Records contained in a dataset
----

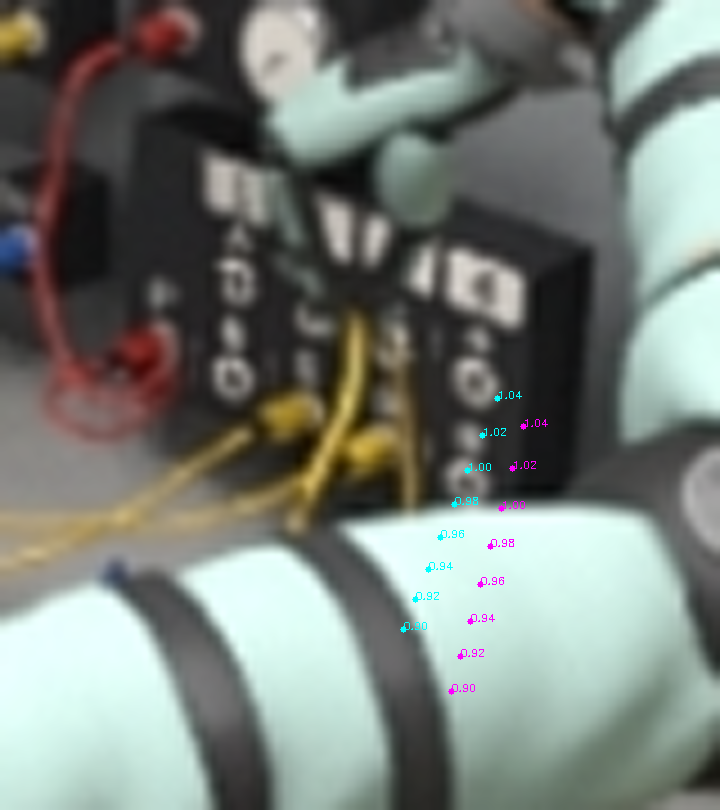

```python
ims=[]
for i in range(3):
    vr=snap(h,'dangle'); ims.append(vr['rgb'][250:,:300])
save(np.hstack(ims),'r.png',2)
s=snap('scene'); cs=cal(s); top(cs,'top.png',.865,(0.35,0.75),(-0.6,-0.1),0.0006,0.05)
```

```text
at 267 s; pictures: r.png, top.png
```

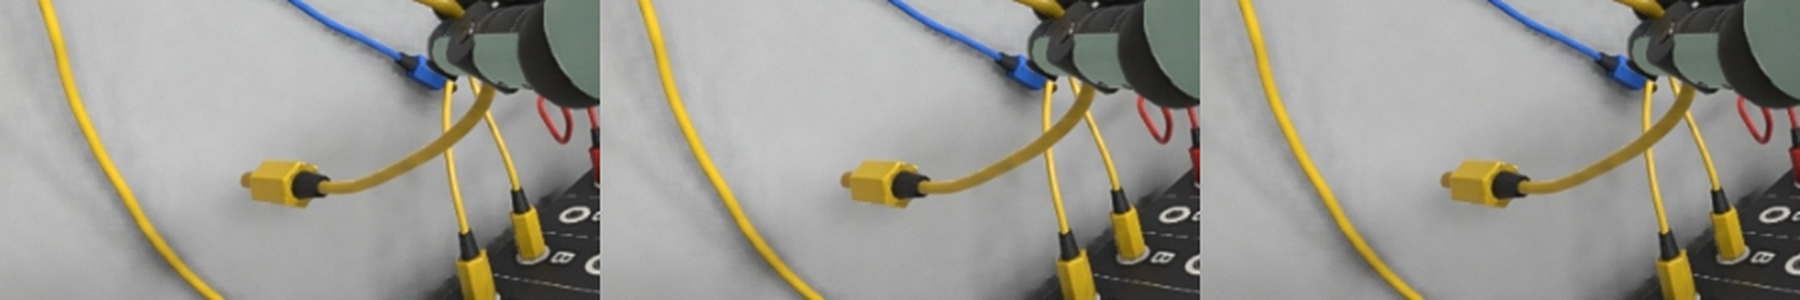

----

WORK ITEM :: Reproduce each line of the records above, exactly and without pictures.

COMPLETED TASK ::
```python
ims=[]
for i in range(3):
    vr=snap(h,'dangle'); ims.append(vr['rgb'][250:,:300])
save(np.hstack(ims),'r.png',2)
s=snap('scene'); cs=cal(s); top(cs,'top.png',.865,(0.35,0.75),(-0.6,-0.1),0.0006,0.05)
```

```text
at 267 s; pictures: r.png, top.png
```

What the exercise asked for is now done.